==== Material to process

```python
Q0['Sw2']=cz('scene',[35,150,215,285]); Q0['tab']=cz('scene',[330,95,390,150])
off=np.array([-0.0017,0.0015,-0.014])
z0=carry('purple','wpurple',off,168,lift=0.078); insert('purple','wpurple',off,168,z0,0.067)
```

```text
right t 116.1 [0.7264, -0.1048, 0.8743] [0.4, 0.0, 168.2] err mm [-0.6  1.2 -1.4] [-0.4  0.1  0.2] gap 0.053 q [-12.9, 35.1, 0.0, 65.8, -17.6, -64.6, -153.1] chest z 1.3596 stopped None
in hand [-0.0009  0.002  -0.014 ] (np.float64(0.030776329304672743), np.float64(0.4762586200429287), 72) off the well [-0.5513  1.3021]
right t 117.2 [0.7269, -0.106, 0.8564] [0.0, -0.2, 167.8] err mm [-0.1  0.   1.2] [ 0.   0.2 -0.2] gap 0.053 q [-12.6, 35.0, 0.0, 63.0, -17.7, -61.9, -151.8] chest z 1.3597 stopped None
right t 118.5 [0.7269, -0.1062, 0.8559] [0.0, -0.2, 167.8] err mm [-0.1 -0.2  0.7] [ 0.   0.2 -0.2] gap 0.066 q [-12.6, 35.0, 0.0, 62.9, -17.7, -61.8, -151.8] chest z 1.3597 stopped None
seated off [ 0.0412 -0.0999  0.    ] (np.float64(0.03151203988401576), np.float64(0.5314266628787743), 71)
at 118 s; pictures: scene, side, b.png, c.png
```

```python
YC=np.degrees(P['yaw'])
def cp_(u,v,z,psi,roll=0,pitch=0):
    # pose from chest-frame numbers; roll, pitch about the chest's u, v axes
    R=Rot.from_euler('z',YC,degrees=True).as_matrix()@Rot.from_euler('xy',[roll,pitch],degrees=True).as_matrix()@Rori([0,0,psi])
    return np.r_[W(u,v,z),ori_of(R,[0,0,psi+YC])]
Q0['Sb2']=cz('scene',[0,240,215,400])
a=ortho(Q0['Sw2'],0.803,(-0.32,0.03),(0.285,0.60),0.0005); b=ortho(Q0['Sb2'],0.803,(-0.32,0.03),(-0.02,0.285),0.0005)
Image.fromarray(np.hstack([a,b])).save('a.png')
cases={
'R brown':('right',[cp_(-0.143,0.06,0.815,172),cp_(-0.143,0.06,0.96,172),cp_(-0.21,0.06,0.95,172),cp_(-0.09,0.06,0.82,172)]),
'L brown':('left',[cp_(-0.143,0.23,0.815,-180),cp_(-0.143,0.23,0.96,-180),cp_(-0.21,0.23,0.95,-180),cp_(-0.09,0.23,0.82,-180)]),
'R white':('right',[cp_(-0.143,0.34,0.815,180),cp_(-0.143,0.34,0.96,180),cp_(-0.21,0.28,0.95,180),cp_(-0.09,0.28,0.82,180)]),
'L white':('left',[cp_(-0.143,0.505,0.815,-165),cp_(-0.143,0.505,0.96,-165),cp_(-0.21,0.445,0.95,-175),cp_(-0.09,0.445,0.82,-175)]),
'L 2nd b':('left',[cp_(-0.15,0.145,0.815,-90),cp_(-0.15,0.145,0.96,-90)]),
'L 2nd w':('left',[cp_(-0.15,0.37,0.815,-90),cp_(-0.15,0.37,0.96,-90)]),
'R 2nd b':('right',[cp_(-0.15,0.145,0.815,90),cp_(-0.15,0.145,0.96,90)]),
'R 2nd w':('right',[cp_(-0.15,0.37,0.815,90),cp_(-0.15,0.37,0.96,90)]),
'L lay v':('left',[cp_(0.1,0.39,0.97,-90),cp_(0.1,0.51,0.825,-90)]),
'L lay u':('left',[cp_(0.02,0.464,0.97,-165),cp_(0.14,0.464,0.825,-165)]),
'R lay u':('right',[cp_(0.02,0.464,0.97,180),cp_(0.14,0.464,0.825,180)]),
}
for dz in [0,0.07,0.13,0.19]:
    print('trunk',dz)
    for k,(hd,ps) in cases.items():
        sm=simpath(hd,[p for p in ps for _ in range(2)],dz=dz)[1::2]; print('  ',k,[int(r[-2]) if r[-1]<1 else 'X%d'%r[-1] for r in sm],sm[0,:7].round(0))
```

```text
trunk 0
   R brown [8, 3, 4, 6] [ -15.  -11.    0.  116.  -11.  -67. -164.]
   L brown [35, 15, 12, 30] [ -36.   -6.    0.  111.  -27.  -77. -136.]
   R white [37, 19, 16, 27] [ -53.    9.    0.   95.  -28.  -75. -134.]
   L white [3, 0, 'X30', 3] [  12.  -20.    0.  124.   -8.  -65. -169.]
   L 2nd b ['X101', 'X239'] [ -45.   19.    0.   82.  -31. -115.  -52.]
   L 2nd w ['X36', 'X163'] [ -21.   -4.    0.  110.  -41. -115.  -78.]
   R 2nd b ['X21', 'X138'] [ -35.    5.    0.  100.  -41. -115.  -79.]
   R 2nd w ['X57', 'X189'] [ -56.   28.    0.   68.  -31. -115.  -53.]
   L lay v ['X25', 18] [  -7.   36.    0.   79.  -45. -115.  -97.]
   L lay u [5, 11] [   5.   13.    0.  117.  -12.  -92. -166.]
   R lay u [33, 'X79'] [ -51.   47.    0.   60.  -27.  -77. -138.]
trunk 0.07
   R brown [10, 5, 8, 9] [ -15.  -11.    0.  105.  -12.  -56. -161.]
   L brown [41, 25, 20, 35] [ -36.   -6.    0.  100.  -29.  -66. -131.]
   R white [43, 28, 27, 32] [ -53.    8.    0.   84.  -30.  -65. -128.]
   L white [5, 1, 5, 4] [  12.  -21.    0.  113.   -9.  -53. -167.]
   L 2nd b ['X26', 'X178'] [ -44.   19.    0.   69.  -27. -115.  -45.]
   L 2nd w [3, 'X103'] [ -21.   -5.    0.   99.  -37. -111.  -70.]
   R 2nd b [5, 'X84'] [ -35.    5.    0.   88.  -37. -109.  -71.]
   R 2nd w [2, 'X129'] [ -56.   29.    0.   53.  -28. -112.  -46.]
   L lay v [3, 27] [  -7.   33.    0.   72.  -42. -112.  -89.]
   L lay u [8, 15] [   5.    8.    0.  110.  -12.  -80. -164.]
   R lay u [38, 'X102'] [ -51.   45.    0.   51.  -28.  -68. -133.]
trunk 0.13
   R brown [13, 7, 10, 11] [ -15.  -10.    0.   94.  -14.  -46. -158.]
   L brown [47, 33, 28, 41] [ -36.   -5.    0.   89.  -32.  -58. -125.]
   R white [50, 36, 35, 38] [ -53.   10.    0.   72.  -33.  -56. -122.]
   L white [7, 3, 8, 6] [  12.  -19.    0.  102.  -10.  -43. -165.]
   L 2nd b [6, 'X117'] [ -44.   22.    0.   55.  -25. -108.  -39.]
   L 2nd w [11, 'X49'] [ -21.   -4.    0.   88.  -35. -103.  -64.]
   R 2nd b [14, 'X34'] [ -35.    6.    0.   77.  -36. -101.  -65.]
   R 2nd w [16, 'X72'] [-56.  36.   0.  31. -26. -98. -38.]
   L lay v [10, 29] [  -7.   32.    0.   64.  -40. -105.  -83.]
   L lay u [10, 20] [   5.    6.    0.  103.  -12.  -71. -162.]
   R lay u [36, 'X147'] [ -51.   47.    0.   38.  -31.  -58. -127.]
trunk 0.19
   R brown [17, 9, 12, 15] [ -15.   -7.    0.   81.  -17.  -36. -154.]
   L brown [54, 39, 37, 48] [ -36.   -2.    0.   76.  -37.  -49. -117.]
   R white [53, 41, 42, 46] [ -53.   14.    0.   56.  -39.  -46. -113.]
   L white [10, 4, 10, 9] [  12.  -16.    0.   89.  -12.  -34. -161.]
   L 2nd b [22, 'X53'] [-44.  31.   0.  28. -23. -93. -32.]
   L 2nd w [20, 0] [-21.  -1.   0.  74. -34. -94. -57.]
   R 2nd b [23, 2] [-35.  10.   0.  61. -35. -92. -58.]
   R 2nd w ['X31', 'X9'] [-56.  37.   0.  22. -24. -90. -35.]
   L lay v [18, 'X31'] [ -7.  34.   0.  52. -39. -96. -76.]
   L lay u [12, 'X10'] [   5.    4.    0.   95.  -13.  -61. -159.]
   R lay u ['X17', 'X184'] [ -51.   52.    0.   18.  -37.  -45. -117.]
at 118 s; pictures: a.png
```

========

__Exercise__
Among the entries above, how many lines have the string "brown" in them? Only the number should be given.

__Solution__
10